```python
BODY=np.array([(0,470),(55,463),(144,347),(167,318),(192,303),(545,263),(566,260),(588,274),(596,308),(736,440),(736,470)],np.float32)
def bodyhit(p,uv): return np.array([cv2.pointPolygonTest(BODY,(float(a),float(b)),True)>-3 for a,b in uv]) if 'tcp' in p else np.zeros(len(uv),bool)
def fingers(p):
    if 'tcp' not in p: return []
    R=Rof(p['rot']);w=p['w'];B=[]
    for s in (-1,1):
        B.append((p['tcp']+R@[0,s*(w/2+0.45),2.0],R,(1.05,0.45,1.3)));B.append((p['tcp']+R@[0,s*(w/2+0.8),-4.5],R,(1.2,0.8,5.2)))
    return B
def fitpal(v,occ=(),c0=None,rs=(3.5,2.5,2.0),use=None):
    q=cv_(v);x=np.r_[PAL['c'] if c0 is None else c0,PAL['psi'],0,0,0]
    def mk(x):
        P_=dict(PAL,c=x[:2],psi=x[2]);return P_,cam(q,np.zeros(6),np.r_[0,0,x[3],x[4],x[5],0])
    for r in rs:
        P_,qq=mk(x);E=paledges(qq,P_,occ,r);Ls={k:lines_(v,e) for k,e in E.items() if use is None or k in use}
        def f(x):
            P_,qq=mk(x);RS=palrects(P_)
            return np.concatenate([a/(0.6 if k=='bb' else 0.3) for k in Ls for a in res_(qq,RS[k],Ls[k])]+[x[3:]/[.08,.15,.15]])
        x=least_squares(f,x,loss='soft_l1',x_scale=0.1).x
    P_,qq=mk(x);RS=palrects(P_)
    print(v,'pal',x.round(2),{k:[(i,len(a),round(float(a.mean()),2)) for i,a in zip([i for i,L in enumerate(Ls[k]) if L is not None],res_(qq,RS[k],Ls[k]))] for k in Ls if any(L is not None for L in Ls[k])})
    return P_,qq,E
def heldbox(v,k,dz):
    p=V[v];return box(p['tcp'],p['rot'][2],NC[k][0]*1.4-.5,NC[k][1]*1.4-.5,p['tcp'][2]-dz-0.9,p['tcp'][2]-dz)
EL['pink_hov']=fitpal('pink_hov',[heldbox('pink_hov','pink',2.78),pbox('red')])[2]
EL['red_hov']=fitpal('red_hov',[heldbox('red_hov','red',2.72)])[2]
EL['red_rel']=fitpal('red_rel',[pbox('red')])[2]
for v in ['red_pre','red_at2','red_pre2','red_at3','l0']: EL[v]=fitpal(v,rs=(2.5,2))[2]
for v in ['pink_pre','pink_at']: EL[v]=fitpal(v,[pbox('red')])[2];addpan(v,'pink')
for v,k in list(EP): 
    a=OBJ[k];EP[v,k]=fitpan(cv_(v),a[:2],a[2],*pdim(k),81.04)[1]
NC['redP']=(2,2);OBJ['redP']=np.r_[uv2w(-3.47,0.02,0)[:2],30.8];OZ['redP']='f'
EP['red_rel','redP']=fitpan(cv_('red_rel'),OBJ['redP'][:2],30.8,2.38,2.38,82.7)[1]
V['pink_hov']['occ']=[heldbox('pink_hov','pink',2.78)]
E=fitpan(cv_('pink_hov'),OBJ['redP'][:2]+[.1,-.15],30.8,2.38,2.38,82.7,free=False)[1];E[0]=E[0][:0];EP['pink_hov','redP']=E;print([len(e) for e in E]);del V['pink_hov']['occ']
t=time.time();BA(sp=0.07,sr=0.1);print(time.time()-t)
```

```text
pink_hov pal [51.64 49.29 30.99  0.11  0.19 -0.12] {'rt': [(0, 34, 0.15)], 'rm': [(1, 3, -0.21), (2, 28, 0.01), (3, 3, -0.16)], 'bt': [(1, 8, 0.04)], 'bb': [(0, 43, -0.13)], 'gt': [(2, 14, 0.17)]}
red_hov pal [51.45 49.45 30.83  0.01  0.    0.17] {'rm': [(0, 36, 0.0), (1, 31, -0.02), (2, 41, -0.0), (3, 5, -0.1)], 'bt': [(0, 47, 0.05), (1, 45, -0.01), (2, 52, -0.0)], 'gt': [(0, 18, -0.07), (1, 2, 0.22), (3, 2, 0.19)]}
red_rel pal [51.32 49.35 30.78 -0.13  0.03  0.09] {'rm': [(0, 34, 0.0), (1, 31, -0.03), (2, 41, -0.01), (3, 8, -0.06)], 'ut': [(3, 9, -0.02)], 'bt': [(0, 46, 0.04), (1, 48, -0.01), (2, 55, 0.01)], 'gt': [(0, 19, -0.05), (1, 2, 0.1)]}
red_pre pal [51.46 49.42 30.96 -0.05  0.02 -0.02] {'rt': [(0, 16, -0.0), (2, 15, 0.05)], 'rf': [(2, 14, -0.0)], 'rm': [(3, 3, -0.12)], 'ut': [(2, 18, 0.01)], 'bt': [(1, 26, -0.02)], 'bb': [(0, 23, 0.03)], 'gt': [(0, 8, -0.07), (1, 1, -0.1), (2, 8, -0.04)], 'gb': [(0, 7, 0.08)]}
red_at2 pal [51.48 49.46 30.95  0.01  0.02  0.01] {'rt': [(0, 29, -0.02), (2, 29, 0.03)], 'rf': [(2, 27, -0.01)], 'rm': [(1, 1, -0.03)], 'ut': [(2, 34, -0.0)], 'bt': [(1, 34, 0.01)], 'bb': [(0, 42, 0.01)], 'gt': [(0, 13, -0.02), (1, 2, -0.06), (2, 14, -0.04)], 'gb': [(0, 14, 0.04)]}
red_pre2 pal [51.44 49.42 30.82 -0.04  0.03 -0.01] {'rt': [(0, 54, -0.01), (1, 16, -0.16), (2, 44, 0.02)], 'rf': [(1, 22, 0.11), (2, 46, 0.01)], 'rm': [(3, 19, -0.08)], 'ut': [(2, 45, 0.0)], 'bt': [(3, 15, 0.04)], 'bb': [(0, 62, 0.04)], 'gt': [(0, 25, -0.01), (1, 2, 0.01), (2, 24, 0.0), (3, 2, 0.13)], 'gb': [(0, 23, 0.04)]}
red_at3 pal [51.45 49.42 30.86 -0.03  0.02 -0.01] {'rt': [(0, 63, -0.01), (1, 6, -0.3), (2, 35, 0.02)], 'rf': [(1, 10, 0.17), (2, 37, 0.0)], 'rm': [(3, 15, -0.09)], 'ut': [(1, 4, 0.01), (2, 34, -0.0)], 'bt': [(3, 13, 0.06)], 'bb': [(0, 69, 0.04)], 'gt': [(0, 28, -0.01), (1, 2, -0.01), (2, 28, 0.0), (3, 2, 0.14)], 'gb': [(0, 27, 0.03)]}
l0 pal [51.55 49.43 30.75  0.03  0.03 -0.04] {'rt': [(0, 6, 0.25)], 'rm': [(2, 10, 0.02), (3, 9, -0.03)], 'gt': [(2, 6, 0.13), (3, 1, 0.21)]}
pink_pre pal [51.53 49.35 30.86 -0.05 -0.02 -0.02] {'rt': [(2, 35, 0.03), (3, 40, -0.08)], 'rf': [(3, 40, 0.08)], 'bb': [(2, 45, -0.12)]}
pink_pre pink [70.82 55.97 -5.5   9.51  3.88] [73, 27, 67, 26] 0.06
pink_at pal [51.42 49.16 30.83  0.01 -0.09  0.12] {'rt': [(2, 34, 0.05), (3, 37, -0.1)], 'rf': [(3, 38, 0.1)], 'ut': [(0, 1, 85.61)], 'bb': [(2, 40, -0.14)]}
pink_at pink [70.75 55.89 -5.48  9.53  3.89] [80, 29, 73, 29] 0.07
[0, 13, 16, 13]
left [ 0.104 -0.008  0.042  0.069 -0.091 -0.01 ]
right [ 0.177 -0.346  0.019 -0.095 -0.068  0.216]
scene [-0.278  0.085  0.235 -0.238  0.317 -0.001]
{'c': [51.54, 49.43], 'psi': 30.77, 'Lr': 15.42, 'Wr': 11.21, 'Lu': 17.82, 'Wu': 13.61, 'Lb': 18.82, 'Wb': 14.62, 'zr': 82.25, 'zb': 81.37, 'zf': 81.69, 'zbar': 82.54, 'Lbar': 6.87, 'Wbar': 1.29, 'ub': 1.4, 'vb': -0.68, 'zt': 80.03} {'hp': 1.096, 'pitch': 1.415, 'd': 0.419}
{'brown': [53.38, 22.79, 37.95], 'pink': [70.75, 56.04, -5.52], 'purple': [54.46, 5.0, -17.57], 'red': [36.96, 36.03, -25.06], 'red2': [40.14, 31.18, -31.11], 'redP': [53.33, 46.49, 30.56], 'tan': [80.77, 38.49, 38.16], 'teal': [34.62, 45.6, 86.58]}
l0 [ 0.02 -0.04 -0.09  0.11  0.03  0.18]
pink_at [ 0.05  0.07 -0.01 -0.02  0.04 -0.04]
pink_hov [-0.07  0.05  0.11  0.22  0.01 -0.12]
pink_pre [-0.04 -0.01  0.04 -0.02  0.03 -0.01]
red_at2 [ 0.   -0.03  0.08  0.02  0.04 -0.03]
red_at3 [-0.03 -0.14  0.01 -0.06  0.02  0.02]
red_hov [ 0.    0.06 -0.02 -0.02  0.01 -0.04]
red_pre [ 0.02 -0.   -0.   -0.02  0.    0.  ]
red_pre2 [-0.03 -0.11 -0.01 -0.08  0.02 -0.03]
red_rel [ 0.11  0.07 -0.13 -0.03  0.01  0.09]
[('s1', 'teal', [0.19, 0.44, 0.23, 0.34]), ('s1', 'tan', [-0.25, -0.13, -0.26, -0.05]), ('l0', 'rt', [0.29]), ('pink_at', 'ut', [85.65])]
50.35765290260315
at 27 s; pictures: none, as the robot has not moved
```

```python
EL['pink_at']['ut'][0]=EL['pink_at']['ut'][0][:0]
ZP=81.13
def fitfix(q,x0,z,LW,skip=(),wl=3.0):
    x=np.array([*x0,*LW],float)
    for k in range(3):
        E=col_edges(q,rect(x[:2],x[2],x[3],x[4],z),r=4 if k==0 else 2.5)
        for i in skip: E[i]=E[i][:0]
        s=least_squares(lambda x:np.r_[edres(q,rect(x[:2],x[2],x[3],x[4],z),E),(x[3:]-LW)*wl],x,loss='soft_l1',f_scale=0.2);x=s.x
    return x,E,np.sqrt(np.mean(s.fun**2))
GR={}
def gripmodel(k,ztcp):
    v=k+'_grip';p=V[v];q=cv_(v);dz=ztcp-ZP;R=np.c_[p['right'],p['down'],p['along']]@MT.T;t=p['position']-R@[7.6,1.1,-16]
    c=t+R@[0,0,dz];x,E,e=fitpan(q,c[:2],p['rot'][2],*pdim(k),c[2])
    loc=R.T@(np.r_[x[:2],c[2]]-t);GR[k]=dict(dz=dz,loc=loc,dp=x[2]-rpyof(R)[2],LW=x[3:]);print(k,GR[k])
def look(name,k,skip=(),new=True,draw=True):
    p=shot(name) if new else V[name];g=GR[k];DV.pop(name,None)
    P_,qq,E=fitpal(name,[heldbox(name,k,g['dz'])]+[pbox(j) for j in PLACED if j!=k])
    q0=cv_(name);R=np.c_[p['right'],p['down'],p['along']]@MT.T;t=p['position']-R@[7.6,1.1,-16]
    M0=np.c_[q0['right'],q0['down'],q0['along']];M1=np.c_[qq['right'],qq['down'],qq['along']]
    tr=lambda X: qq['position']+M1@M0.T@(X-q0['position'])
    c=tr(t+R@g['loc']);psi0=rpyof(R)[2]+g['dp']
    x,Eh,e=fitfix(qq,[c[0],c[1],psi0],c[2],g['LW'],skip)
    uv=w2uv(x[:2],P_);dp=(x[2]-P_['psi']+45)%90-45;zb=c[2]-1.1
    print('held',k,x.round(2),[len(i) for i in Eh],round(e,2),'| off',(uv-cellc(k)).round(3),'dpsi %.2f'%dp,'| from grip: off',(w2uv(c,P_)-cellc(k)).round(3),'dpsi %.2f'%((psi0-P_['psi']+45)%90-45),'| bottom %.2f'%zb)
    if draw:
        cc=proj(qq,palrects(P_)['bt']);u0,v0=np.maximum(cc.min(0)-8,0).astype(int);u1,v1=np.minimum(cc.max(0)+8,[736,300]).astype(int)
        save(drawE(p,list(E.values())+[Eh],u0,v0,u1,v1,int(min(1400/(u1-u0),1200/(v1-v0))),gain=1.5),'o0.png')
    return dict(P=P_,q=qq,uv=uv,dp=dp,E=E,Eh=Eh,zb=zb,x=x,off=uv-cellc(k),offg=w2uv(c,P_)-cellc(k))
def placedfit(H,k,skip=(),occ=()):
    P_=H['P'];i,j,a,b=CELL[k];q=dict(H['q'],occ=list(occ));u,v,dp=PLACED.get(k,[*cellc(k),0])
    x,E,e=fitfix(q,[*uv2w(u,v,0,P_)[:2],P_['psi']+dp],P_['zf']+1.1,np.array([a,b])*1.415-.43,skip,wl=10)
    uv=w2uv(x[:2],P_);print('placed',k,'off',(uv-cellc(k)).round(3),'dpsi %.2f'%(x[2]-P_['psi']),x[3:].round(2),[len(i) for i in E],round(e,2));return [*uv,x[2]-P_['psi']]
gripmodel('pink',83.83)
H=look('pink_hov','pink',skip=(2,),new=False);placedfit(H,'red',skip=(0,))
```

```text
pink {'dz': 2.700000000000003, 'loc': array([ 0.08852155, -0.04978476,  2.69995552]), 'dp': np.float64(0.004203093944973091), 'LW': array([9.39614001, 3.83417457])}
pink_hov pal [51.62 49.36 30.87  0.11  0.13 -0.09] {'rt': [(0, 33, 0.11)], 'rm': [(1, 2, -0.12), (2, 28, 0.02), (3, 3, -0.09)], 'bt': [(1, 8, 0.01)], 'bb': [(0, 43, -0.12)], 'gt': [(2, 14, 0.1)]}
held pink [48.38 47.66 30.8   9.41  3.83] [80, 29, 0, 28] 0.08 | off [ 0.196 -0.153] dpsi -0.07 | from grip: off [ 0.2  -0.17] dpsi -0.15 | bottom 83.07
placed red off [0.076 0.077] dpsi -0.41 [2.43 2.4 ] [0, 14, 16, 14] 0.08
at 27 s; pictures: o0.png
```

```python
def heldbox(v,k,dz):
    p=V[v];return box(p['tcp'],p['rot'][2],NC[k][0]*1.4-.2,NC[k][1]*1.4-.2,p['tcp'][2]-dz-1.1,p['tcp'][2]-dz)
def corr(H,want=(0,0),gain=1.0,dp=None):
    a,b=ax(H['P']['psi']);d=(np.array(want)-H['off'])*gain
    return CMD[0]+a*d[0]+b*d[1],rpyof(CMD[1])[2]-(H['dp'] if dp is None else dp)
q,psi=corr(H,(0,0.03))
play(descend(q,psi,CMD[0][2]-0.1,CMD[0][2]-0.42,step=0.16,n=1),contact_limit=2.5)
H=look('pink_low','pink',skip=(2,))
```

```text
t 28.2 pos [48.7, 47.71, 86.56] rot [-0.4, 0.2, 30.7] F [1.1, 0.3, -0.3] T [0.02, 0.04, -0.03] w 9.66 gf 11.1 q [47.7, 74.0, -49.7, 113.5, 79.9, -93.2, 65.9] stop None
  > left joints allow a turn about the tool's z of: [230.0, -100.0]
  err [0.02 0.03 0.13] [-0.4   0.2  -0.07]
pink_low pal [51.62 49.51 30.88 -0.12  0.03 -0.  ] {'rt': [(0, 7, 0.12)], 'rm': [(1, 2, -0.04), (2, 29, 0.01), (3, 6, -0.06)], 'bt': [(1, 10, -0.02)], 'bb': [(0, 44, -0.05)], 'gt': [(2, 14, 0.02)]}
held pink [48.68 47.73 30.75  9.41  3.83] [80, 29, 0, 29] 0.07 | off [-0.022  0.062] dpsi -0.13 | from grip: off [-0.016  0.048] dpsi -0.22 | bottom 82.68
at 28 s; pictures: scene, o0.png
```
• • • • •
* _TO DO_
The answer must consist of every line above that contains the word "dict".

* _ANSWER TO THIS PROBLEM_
        P_=dict(PAL,c=x[:2],psi=x[2]);return P_,cam(q,np.zeros(6),np.r_[0,0,x[3],x[4],x[5],0])
    loc=R.T@(np.r_[x[:2],c[2]]-t);GR[k]=dict(dz=dz,loc=loc,dp=x[2]-rpyof(R)[2],LW=x[3:]);print(k,GR[k])
    return dict(P=P_,q=qq,uv=uv,dp=dp,E=E,Eh=Eh,zb=zb,x=x,off=uv-cellc(k),offg=w2uv(c,P_)-cellc(k))
    P_=H['P'];i,j,a,b=CELL[k];q=dict(H['q'],occ=list(occ));u,v,dp=PLACED.get(k,[*cellc(k),0])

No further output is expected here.